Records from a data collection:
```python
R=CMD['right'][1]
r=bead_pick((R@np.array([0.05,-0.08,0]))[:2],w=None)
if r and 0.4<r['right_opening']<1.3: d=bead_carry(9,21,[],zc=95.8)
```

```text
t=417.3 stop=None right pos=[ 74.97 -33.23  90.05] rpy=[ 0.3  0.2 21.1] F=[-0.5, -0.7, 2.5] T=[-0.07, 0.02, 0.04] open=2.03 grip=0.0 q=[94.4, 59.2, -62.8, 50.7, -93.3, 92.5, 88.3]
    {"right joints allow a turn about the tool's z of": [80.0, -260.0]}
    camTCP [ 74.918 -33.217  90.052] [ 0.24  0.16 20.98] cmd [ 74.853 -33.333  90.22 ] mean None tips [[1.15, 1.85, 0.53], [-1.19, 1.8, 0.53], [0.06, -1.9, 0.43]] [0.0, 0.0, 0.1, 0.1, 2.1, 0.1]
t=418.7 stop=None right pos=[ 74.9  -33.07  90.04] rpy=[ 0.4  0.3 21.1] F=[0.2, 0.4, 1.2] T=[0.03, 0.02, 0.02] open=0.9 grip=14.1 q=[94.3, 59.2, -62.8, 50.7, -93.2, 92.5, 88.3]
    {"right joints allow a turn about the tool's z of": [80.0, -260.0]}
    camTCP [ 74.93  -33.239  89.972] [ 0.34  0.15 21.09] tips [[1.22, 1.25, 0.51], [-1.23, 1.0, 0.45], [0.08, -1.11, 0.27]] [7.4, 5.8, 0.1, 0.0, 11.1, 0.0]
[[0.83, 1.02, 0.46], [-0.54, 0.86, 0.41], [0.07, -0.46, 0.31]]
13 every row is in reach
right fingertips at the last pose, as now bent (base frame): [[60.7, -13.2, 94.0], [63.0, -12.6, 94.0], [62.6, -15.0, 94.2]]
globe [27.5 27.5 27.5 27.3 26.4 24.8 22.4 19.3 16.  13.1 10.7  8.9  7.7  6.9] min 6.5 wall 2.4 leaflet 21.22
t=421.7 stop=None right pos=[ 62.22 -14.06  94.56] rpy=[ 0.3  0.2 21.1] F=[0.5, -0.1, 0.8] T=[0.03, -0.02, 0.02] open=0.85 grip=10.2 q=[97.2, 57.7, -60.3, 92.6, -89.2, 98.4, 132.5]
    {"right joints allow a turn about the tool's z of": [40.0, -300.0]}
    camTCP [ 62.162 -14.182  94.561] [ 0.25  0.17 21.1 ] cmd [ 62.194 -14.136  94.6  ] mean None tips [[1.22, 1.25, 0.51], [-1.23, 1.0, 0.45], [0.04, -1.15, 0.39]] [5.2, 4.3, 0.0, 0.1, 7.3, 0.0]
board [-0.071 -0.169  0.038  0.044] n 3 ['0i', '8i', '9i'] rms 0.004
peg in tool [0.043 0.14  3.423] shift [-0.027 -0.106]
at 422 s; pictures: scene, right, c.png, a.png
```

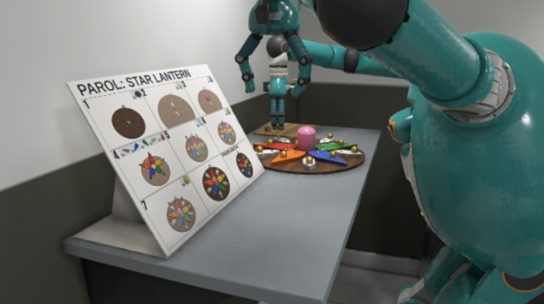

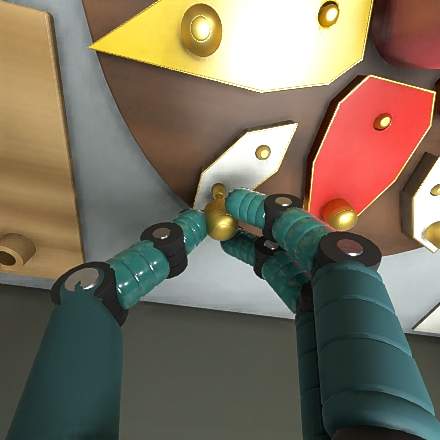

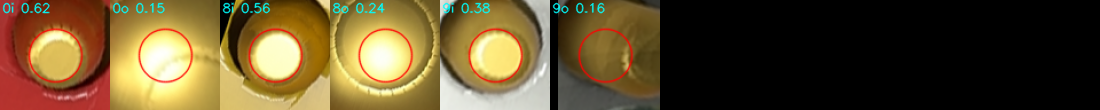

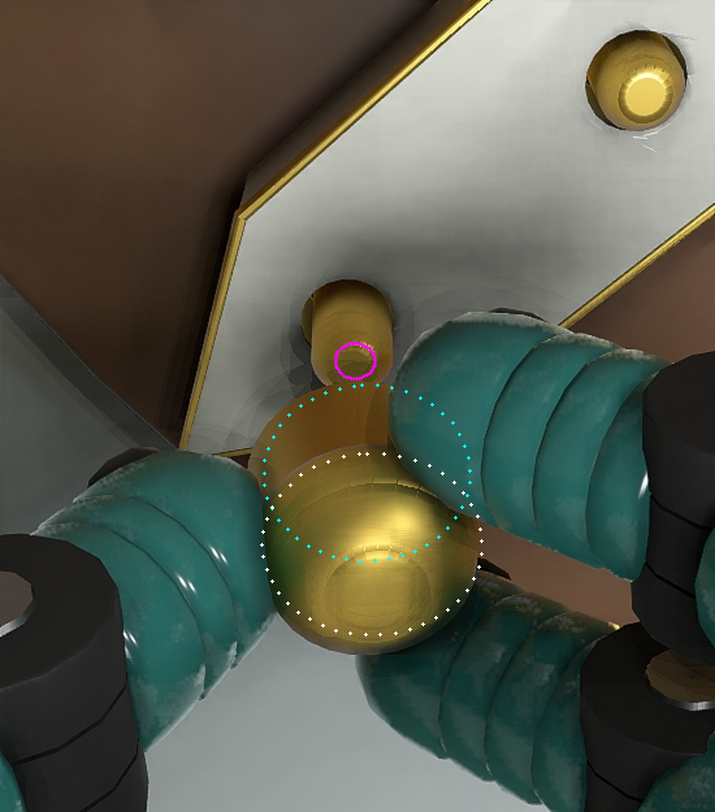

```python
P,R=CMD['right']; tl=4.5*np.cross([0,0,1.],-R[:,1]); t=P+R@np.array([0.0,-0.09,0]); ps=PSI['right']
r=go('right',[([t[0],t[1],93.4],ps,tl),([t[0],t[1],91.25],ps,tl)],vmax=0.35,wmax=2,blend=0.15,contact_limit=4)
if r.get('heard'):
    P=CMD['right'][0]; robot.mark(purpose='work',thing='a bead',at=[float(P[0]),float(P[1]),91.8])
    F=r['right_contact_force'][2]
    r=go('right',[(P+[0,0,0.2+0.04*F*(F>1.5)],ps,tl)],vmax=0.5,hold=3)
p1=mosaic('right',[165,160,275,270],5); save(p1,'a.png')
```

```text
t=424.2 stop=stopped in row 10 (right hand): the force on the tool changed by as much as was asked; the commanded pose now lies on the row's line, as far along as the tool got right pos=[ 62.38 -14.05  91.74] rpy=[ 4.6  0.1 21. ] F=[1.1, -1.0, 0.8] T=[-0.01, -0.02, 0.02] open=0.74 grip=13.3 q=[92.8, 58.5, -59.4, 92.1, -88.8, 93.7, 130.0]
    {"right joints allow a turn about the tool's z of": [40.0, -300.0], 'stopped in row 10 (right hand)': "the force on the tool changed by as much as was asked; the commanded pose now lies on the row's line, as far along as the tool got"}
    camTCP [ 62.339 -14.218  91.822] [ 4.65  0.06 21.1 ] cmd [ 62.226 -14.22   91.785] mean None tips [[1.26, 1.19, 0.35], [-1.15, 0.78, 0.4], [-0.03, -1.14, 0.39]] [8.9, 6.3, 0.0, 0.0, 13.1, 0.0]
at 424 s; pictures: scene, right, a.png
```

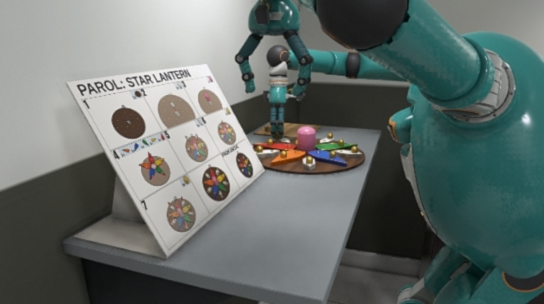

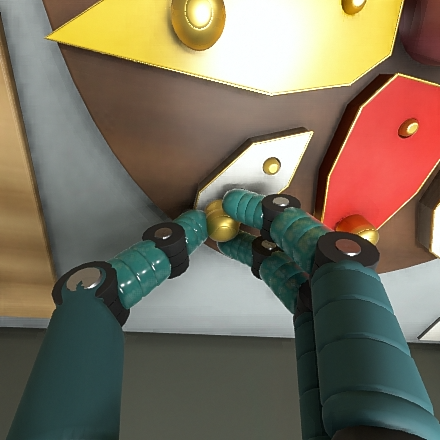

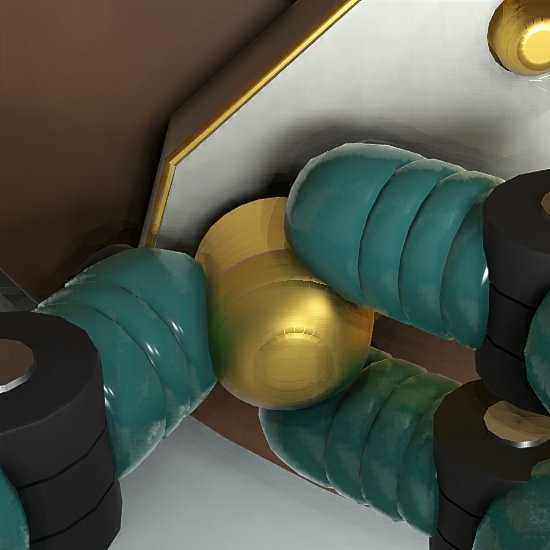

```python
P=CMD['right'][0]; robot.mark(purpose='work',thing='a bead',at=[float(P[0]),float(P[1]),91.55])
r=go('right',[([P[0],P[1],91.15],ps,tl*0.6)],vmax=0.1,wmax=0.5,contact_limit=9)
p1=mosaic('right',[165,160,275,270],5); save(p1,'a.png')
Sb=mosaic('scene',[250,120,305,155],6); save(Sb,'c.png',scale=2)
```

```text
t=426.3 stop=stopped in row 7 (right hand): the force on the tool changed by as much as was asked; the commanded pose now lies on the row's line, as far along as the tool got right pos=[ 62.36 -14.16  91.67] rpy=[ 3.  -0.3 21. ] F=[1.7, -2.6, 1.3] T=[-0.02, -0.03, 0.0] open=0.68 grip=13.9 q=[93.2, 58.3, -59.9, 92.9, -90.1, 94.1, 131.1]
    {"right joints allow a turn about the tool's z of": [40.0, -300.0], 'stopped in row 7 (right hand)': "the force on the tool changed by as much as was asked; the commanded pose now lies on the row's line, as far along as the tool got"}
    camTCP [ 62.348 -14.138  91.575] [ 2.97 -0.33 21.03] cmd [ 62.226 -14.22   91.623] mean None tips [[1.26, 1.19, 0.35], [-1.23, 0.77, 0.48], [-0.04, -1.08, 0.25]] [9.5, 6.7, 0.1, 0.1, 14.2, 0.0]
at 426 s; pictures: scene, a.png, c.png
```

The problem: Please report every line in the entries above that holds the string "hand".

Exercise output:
t=424.2 stop=stopped in row 10 (right hand): the force on the tool changed by as much as was asked; the commanded pose now lies on the row's line, as far along as the tool got right pos=[ 62.38 -14.05  91.74] rpy=[ 4.6  0.1 21. ] F=[1.1, -1.0, 0.8] T=[-0.01, -0.02, 0.02] open=0.74 grip=13.3 q=[92.8, 58.5, -59.4, 92.1, -88.8, 93.7, 130.0]
    {"right joints allow a turn about the tool's z of": [40.0, -300.0], 'stopped in row 10 (right hand)': "the force on the tool changed by as much as was asked; the commanded pose now lies on the row's line, as far along as the tool got"}
t=426.3 stop=stopped in row 7 (right hand): the force on the tool changed by as much as was asked; the commanded pose now lies on the row's line, as far along as the tool got right pos=[ 62.36 -14.16  91.67] rpy=[ 3.  -0.3 21. ] F=[1.7, -2.6, 1.3] T=[-0.02, -0.03, 0.0] open=0.68 grip=13.9 q=[93.2, 58.3, -59.9, 92.9, -90.1, 94.1, 131.1]
    {"right joints allow a turn about the tool's z of": [40.0, -300.0], 'stopped in row 7 (right hand)': "the force on the tool changed by as much as was asked; the commanded pose now lies on the row's line, as far along as the tool got"}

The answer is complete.